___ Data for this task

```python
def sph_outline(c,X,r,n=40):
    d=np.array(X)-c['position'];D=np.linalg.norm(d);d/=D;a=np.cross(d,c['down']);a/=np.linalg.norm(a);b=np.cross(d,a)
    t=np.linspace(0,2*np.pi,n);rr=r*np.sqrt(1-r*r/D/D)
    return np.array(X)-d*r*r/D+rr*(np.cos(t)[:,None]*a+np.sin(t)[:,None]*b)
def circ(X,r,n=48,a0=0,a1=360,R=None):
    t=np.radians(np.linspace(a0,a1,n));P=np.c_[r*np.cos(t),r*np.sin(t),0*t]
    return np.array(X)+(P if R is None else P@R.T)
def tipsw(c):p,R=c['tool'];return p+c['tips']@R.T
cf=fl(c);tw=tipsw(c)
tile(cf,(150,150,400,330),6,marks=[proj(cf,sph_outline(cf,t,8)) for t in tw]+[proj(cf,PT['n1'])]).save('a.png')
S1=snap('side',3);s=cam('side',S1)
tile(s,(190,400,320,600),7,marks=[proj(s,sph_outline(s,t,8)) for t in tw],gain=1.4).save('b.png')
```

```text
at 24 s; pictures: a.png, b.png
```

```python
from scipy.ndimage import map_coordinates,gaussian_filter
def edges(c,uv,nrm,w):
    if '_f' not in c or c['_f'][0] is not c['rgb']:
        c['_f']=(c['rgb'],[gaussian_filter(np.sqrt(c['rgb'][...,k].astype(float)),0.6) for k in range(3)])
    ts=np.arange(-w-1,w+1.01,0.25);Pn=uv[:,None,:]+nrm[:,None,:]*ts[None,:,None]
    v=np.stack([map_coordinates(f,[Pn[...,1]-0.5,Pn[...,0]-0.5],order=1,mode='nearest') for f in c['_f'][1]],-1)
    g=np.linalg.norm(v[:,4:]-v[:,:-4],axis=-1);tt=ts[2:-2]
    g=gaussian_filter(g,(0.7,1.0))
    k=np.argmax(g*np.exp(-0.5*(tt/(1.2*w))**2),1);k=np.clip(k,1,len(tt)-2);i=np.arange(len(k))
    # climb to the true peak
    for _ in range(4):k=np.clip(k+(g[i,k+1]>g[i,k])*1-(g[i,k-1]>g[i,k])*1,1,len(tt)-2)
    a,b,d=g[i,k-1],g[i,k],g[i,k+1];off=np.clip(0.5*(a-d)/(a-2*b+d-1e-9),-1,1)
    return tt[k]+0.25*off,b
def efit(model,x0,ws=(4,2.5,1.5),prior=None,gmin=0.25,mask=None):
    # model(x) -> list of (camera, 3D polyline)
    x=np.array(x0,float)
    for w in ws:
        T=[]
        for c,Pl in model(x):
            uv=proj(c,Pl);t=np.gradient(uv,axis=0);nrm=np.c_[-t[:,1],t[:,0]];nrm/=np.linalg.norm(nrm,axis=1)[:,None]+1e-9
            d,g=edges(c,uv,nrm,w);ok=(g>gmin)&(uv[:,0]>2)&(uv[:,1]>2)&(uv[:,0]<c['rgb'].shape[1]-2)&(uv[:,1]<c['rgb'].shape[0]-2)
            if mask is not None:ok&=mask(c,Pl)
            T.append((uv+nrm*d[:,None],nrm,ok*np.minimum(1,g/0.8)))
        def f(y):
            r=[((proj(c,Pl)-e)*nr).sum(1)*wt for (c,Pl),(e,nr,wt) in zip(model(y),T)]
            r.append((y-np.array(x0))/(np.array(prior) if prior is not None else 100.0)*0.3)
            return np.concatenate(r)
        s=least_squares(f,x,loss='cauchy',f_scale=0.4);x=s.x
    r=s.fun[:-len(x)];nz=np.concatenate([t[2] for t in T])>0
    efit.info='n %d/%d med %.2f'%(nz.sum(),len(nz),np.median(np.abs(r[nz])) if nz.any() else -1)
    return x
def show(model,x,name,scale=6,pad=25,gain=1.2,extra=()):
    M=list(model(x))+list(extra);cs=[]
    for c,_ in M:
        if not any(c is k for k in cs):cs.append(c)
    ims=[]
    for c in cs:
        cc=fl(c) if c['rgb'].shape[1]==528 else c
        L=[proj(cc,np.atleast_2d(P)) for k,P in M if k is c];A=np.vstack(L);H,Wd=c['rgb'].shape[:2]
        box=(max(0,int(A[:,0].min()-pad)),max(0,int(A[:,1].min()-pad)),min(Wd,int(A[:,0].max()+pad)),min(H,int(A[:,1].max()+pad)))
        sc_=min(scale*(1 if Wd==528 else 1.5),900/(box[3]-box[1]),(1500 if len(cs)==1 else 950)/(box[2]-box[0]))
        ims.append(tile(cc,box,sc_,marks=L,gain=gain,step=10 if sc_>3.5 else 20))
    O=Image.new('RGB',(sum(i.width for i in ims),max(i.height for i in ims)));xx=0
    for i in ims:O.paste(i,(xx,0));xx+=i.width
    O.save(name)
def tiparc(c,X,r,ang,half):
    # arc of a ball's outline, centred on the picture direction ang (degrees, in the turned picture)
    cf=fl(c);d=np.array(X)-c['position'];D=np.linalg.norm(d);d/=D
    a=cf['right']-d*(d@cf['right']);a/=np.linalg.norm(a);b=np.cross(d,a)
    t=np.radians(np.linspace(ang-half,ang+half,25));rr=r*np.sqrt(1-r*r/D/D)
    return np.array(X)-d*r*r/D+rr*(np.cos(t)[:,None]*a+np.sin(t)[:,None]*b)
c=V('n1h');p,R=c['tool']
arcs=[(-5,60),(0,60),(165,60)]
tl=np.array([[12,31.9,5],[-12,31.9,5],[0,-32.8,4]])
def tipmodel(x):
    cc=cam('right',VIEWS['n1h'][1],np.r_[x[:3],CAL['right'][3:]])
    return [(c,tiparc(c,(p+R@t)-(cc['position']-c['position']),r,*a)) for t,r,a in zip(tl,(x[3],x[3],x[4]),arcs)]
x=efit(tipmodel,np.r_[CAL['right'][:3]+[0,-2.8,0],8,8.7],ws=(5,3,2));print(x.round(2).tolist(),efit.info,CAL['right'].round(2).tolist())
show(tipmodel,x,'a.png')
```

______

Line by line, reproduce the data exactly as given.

```python
def sph_outline(c,X,r,n=40):
    d=np.array(X)-c['position'];D=np.linalg.norm(d);d/=D;a=np.cross(d,c['down']);a/=np.linalg.norm(a);b=np.cross(d,a)
    t=np.linspace(0,2*np.pi,n);rr=r*np.sqrt(1-r*r/D/D)
    return np.array(X)-d*r*r/D+rr*(np.cos(t)[:,None]*a+np.sin(t)[:,None]*b)
def circ(X,r,n=48,a0=0,a1=360,R=None):
    t=np.radians(np.linspace(a0,a1,n));P=np.c_[r*np.cos(t),r*np.sin(t),0*t]
    return np.array(X)+(P if R is None else P@R.T)
def tipsw(c):p,R=c['tool'];return p+c['tips']@R.T
cf=fl(c);tw=tipsw(c)
tile(cf,(150,150,400,330),6,marks=[proj(cf,sph_outline(cf,t,8)) for t in tw]+[proj(cf,PT['n1'])]).save('a.png')
S1=snap('side',3);s=cam('side',S1)
tile(s,(190,400,320,600),7,marks=[proj(s,sph_outline(s,t,8)) for t in tw],gain=1.4).save('b.png')
```

```text
at 24 s; pictures: a.png, b.png
```

```python
from scipy.ndimage import map_coordinates,gaussian_filter
def edges(c,uv,nrm,w):
    if '_f' not in c or c['_f'][0] is not c['rgb']:
        c['_f']=(c['rgb'],[gaussian_filter(np.sqrt(c['rgb'][...,k].astype(float)),0.6) for k in range(3)])
    ts=np.arange(-w-1,w+1.01,0.25);Pn=uv[:,None,:]+nrm[:,None,:]*ts[None,:,None]
    v=np.stack([map_coordinates(f,[Pn[...,1]-0.5,Pn[...,0]-0.5],order=1,mode='nearest') for f in c['_f'][1]],-1)
    g=np.linalg.norm(v[:,4:]-v[:,:-4],axis=-1);tt=ts[2:-2]
    g=gaussian_filter(g,(0.7,1.0))
    k=np.argmax(g*np.exp(-0.5*(tt/(1.2*w))**2),1);k=np.clip(k,1,len(tt)-2);i=np.arange(len(k))
    # climb to the true peak
    for _ in range(4):k=np.clip(k+(g[i,k+1]>g[i,k])*1-(g[i,k-1]>g[i,k])*1,1,len(tt)-2)
    a,b,d=g[i,k-1],g[i,k],g[i,k+1];off=np.clip(0.5*(a-d)/(a-2*b+d-1e-9),-1,1)
    return tt[k]+0.25*off,b
def efit(model,x0,ws=(4,2.5,1.5),prior=None,gmin=0.25,mask=None):
    # model(x) -> list of (camera, 3D polyline)
    x=np.array(x0,float)
    for w in ws:
        T=[]
        for c,Pl in model(x):
            uv=proj(c,Pl);t=np.gradient(uv,axis=0);nrm=np.c_[-t[:,1],t[:,0]];nrm/=np.linalg.norm(nrm,axis=1)[:,None]+1e-9
            d,g=edges(c,uv,nrm,w);ok=(g>gmin)&(uv[:,0]>2)&(uv[:,1]>2)&(uv[:,0]<c['rgb'].shape[1]-2)&(uv[:,1]<c['rgb'].shape[0]-2)
            if mask is not None:ok&=mask(c,Pl)
            T.append((uv+nrm*d[:,None],nrm,ok*np.minimum(1,g/0.8)))
        def f(y):
            r=[((proj(c,Pl)-e)*nr).sum(1)*wt for (c,Pl),(e,nr,wt) in zip(model(y),T)]
            r.append((y-np.array(x0))/(np.array(prior) if prior is not None else 100.0)*0.3)
            return np.concatenate(r)
        s=least_squares(f,x,loss='cauchy',f_scale=0.4);x=s.x
    r=s.fun[:-len(x)];nz=np.concatenate([t[2] for t in T])>0
    efit.info='n %d/%d med %.2f'%(nz.sum(),len(nz),np.median(np.abs(r[nz])) if nz.any() else -1)
    return x
def show(model,x,name,scale=6,pad=25,gain=1.2,extra=()):
    M=list(model(x))+list(extra);cs=[]
    for c,_ in M:
        if not any(c is k for k in cs):cs.append(c)
    ims=[]
    for c in cs:
        cc=fl(c) if c['rgb'].shape[1]==528 else c
        L=[proj(cc,np.atleast_2d(P)) for k,P in M if k is c];A=np.vstack(L);H,Wd=c['rgb'].shape[:2]
        box=(max(0,int(A[:,0].min()-pad)),max(0,int(A[:,1].min()-pad)),min(Wd,int(A[:,0].max()+pad)),min(H,int(A[:,1].max()+pad)))
        sc_=min(scale*(1 if Wd==528 else 1.5),900/(box[3]-box[1]),(1500 if len(cs)==1 else 950)/(box[2]-box[0]))
        ims.append(tile(cc,box,sc_,marks=L,gain=gain,step=10 if sc_>3.5 else 20))
    O=Image.new('RGB',(sum(i.width for i in ims),max(i.height for i in ims)));xx=0
    for i in ims:O.paste(i,(xx,0));xx+=i.width
    O.save(name)
def tiparc(c,X,r,ang,half):
    # arc of a ball's outline, centred on the picture direction ang (degrees, in the turned picture)
    cf=fl(c);d=np.array(X)-c['position'];D=np.linalg.norm(d);d/=D
    a=cf['right']-d*(d@cf['right']);a/=np.linalg.norm(a);b=np.cross(d,a)
    t=np.radians(np.linspace(ang-half,ang+half,25));rr=r*np.sqrt(1-r*r/D/D)
    return np.array(X)-d*r*r/D+rr*(np.cos(t)[:,None]*a+np.sin(t)[:,None]*b)
c=V('n1h');p,R=c['tool']
arcs=[(-5,60),(0,60),(165,60)]
tl=np.array([[12,31.9,5],[-12,31.9,5],[0,-32.8,4]])
def tipmodel(x):
    cc=cam('right',VIEWS['n1h'][1],np.r_[x[:3],CAL['right'][3:]])
    return [(c,tiparc(c,(p+R@t)-(cc['position']-c['position']),r,*a)) for t,r,a in zip(tl,(x[3],x[3],x[4]),arcs)]
x=efit(tipmodel,np.r_[CAL['right'][:3]+[0,-2.8,0],8,8.7],ws=(5,3,2));print(x.round(2).tolist(),efit.info,CAL['right'].round(2).tolist())
show(tipmodel,x,'a.png')
```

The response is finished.